METHODS: In 2005-2009, we treated 378 lung cancer patients with surgery with radical intent; 152 cases were pN1 or pN2. We excluded patients with neoadjuvant treatment, incomplete resection, incomplete lymph node dissection, metastasis, cN2 disease, multiple pN2, SCLC, and lack of PET-CT. All patients were staged with TNM 2010. We included 72 patients: 21 single pN1, 26 multiple pN1, and 25 single unsuspected pN2. Statistical analysis included descriptive statistics, chi-square test, Kaplan-Meier, log-rank test, and Cox proportional hazard model.

RESULTS: The sample included 62 men (86 %) and 10 women (14 %), mean age 64 ± 9 years. The three subgroups did not show statistically significant differences in the main characteristics.
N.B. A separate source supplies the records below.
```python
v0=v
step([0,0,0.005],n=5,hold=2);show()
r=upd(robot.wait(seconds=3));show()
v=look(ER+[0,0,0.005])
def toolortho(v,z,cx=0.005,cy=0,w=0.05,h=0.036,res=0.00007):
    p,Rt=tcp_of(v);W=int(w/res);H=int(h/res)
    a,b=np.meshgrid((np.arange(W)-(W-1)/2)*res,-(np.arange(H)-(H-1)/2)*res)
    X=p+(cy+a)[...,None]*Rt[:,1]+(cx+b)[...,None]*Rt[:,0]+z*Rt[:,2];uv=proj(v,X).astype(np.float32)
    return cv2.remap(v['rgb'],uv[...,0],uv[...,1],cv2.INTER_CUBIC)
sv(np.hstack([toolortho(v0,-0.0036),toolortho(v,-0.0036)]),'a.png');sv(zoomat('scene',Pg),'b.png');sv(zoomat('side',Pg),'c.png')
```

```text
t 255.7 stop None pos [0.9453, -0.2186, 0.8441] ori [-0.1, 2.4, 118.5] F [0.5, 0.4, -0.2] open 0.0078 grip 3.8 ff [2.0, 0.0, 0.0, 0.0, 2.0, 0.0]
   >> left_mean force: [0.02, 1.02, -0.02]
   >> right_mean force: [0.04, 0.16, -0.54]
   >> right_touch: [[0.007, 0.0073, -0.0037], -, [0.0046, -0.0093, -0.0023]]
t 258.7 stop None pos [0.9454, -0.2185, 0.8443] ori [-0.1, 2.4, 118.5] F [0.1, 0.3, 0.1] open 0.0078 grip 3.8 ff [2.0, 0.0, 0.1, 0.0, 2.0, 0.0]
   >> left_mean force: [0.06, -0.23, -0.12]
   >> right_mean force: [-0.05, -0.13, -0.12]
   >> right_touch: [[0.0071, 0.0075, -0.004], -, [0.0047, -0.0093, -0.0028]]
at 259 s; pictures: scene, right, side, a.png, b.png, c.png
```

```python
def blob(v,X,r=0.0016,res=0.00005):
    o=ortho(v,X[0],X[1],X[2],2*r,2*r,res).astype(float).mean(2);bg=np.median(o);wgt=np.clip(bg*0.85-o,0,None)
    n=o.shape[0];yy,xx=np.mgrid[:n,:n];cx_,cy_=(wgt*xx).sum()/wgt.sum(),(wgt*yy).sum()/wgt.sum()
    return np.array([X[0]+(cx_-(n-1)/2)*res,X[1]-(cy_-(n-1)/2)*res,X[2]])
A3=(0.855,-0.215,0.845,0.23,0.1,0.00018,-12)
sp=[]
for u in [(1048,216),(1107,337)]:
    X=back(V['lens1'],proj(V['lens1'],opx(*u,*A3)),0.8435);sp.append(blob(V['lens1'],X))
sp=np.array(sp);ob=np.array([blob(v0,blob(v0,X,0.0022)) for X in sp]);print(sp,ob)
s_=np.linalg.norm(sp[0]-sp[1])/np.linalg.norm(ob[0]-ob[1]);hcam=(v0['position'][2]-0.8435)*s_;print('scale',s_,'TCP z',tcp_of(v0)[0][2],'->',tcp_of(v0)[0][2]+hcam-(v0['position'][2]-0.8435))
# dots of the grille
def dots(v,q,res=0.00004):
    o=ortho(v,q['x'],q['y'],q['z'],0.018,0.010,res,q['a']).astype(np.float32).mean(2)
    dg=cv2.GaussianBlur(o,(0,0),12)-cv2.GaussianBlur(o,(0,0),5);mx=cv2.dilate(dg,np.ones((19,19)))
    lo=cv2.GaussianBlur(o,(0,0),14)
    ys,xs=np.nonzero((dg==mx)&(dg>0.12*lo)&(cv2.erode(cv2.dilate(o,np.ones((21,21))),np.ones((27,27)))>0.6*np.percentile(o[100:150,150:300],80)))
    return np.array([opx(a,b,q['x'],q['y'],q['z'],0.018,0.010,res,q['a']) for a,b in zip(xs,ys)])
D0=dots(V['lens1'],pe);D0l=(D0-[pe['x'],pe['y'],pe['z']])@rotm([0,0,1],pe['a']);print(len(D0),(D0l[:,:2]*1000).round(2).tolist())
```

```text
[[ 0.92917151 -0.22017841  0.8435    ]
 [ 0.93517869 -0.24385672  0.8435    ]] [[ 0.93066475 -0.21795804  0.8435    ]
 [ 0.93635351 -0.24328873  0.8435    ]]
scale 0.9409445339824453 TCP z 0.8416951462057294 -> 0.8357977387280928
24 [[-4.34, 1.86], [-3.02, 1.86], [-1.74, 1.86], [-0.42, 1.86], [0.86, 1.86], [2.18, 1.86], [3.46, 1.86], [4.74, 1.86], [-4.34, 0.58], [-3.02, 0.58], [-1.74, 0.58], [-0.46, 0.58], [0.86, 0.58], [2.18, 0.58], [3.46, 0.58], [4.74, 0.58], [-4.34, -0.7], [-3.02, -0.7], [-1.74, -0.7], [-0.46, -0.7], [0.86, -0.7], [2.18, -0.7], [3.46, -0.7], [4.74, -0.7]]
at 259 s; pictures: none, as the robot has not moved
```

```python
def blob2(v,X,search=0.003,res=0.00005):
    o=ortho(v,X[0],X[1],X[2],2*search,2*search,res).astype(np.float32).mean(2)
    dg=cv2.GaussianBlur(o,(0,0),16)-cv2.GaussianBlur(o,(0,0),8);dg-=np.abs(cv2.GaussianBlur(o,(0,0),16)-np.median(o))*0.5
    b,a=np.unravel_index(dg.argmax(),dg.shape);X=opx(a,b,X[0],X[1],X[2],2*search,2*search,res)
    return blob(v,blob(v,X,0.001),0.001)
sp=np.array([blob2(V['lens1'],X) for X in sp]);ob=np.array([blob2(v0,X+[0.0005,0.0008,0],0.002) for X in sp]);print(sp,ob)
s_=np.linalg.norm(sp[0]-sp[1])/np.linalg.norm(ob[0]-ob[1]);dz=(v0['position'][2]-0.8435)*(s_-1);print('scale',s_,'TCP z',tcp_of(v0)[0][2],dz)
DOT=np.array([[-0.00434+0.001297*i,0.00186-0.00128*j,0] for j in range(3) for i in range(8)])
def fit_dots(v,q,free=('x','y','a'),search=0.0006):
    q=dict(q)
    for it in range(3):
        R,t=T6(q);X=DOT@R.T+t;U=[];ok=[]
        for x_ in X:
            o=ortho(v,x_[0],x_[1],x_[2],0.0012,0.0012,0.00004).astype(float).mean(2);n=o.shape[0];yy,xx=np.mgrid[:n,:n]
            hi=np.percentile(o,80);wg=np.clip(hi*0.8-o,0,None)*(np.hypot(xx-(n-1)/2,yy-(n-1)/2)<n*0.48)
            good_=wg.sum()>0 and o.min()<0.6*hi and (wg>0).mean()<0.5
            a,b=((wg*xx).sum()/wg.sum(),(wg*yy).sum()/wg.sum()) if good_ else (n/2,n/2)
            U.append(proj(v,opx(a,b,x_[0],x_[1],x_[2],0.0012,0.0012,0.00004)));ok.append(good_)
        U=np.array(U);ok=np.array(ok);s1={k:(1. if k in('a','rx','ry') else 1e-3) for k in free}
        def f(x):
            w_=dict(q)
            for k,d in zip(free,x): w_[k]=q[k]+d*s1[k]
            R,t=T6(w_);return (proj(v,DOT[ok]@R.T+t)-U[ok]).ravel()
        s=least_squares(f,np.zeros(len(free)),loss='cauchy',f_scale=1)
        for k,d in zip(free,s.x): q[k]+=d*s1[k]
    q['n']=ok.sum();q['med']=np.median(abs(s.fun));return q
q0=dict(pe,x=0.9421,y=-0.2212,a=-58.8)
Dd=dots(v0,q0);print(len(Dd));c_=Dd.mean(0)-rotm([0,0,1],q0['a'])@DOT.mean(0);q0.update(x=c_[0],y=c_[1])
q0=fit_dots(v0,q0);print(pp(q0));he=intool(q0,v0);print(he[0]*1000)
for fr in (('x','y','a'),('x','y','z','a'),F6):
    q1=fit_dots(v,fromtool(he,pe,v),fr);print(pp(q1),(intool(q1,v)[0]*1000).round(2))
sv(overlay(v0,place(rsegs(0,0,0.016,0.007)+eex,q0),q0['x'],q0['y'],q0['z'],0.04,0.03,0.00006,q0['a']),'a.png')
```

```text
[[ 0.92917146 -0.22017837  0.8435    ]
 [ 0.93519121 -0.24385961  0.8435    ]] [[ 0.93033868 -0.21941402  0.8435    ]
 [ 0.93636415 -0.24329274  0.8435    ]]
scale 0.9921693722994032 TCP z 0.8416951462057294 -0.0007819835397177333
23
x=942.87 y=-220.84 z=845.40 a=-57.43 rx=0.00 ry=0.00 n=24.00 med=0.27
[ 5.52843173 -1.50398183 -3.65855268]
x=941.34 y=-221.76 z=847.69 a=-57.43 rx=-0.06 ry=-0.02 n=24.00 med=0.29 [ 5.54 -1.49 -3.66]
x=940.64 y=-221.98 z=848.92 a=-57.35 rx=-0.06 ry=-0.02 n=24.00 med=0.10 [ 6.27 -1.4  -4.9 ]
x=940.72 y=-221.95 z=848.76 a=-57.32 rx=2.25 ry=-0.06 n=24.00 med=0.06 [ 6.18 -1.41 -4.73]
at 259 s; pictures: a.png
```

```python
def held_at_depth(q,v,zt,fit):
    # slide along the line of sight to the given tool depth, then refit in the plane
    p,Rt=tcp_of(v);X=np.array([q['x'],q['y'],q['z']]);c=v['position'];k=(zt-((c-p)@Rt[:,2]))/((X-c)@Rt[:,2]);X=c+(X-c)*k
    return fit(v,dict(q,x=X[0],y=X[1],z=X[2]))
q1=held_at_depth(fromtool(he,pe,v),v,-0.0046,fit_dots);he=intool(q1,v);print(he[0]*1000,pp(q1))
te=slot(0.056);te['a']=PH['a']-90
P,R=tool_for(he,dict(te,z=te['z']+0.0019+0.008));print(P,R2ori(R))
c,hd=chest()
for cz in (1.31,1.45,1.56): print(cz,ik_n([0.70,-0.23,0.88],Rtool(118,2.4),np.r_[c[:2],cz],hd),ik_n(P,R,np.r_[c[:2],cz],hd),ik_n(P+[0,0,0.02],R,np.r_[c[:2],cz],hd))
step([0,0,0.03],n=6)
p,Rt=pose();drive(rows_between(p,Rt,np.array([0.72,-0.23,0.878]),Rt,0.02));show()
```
Adjuvant treatment was performed in 56 patients (78 %). The 5 year overall survival (OS) for single pN1 was 73 %; for multiple pN1, 34 %; and for single unsuspected pN2, 25 % (P = 0.15). The mean OS for single pN1 was 63 ± 6 months; median OS for multiple pN1 was 45 (range, 42-48) months and for single pN2 was 54 (range, 32-77) months. Multivariate analysis found the following negative prognostic factors of OS: for single pN1, age, female sex, and microscopic intratumoral lymphatic and vascular invasion; for multiple pN1, ≤10 lymph nodes resected.

CONCLUSIONS: Patients with single pN1 had better OS than patients with multiple pN1. Patients with single unsuspected pN2 had OS similar to that of multiple pN1.